Excluding Hawkeye (where the number of crimes is based on 57 car parks), 70 sets of monthly crime figures were available for before and after periods in target, control and buffer areas and Divisions.Footnote 8 For each area in each year, the total number of crimes N was compared with V/N, where V is the estimated variance of the number of crimes (based on monthly numbers). In a Poisson process, V/N = 1.
It was clear that V/N increased with the total number of crimes. The correlation between V/N and N was 0.77 (P <0 .0001).
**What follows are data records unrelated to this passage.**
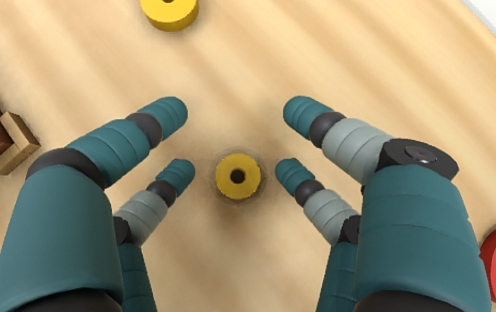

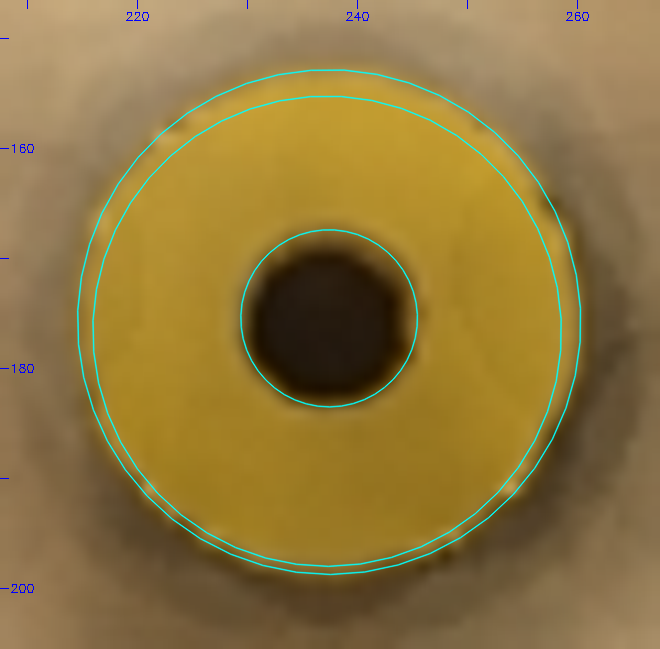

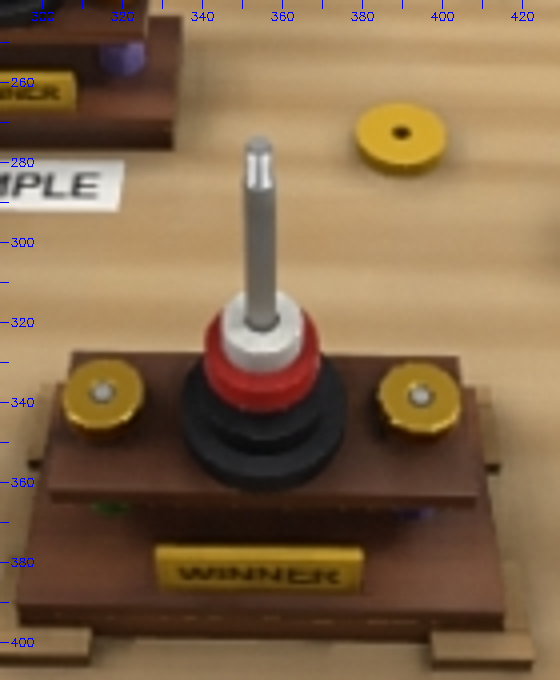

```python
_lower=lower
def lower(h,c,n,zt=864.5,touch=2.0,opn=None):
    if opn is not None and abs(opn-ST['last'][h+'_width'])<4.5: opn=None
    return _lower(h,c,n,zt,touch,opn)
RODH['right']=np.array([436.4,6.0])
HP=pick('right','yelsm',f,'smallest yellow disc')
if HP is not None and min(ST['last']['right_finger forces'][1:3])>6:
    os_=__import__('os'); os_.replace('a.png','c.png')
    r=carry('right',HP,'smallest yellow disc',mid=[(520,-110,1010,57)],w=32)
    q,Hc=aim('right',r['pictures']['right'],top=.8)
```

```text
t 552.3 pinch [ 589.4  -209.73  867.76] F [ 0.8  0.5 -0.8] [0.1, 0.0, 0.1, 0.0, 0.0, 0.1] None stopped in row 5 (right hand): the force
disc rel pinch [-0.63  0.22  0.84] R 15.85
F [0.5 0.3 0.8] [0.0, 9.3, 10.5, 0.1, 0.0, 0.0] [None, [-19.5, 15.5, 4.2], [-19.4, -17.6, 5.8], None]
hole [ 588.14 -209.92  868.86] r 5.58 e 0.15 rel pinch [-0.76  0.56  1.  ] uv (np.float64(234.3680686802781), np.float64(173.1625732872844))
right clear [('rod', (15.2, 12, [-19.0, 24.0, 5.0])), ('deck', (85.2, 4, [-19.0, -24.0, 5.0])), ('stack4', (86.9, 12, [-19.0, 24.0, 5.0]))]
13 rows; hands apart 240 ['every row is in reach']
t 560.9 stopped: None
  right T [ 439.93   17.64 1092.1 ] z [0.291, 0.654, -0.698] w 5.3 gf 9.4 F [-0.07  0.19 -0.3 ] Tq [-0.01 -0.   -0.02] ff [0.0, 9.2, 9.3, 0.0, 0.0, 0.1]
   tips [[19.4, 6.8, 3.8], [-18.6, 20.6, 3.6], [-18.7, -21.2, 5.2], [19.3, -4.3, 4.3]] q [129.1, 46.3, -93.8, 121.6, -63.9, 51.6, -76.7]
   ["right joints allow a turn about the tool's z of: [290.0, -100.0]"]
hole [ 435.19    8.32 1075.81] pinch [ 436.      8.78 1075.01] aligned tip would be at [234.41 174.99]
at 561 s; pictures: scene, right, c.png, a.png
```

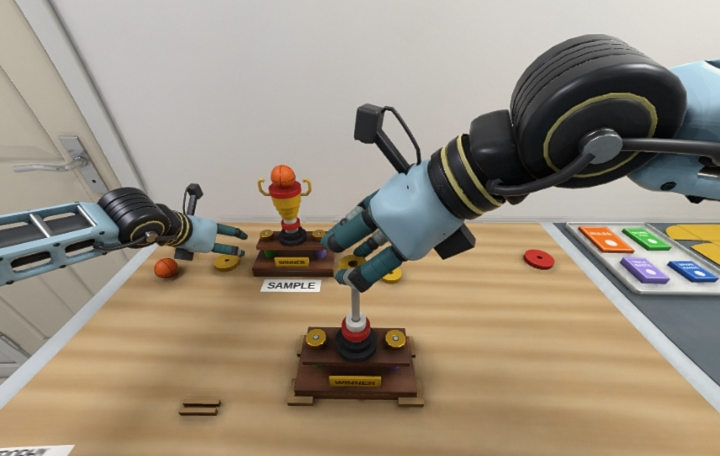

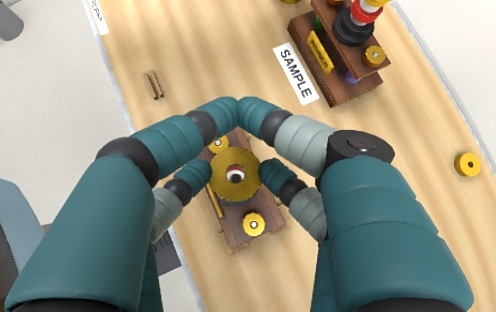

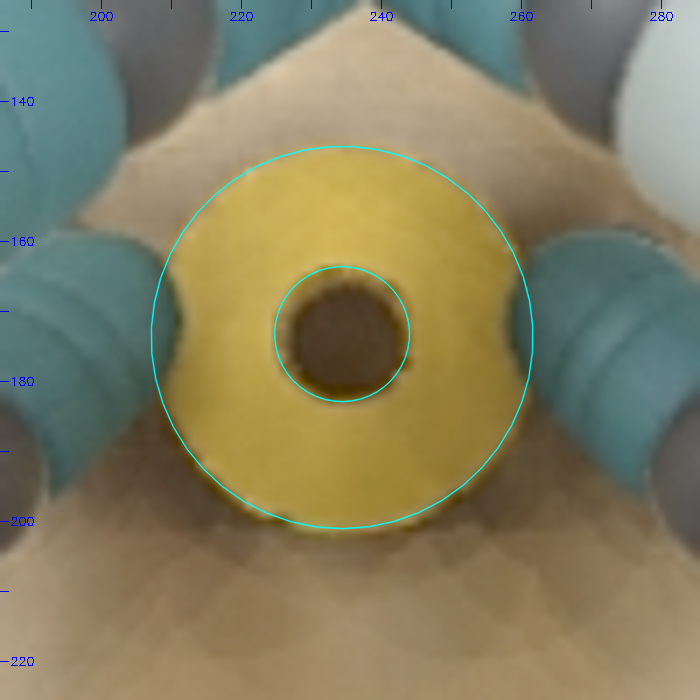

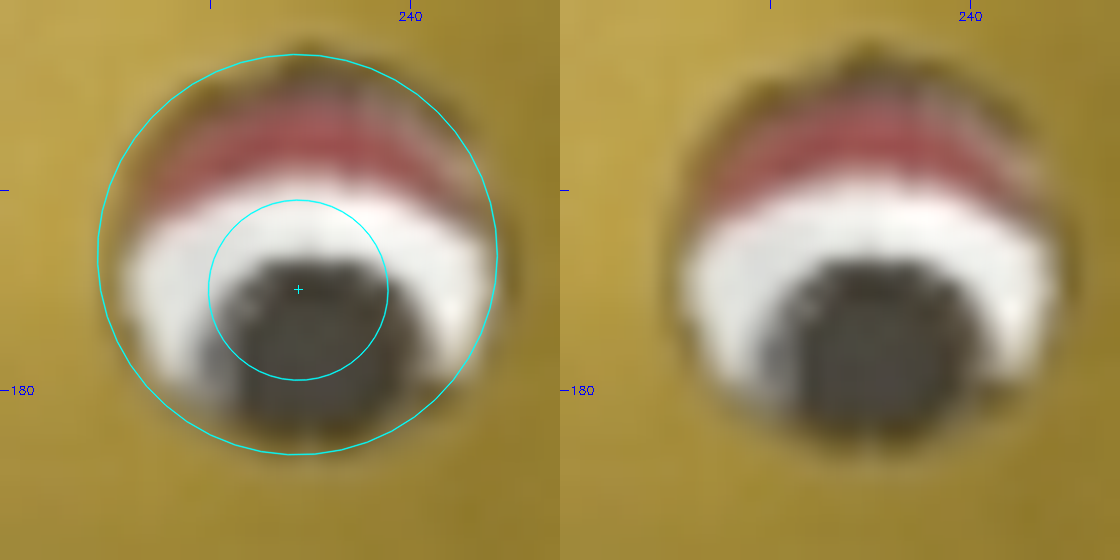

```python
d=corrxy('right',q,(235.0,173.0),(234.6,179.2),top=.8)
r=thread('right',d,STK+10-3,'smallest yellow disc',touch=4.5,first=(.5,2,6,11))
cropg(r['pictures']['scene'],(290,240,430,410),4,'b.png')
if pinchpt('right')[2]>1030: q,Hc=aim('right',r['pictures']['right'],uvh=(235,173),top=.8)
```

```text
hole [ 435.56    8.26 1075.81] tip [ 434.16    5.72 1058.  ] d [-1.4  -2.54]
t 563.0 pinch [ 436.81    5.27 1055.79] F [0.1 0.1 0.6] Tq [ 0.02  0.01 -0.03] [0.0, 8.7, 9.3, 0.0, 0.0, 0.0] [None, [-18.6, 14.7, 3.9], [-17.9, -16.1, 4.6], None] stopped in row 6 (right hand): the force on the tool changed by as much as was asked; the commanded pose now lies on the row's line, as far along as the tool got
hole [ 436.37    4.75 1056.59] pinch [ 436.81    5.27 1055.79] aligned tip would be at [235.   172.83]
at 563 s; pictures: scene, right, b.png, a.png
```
A linear regression analysis showed that \( V \mathord{\left/ {\vphantom {V N}} \right. \kern-\nulldelimiterspace} N = .0008*N + 1.2 \)
This equation suggests that Poisson (random) variation is more important at small values of N, but that influencing factors become more important as N increases. For values of N up to 1000, V/N was between 1 and 2. Given the median value of N of 760, it might be expected that the median value of V/N would be 1.8, but in fact it was 2.3. The average value of V/N was 1.45 for the lowest ten numbers of crimes (average 105 crimes), 1.58 for the next ten (average 297), 1.97 for the next ten (average 485), 2.86 for the next ten (average 769), 4.56 for the next ten (average 2,650), 5.76 for the next ten (average 7,295) and 19.20 for the highest ten (average 24,327). Therefore, the Poisson assumption is most applicable for comparisons of small areas (target vs control or buffer), not for comparisons of target areas with Divisions.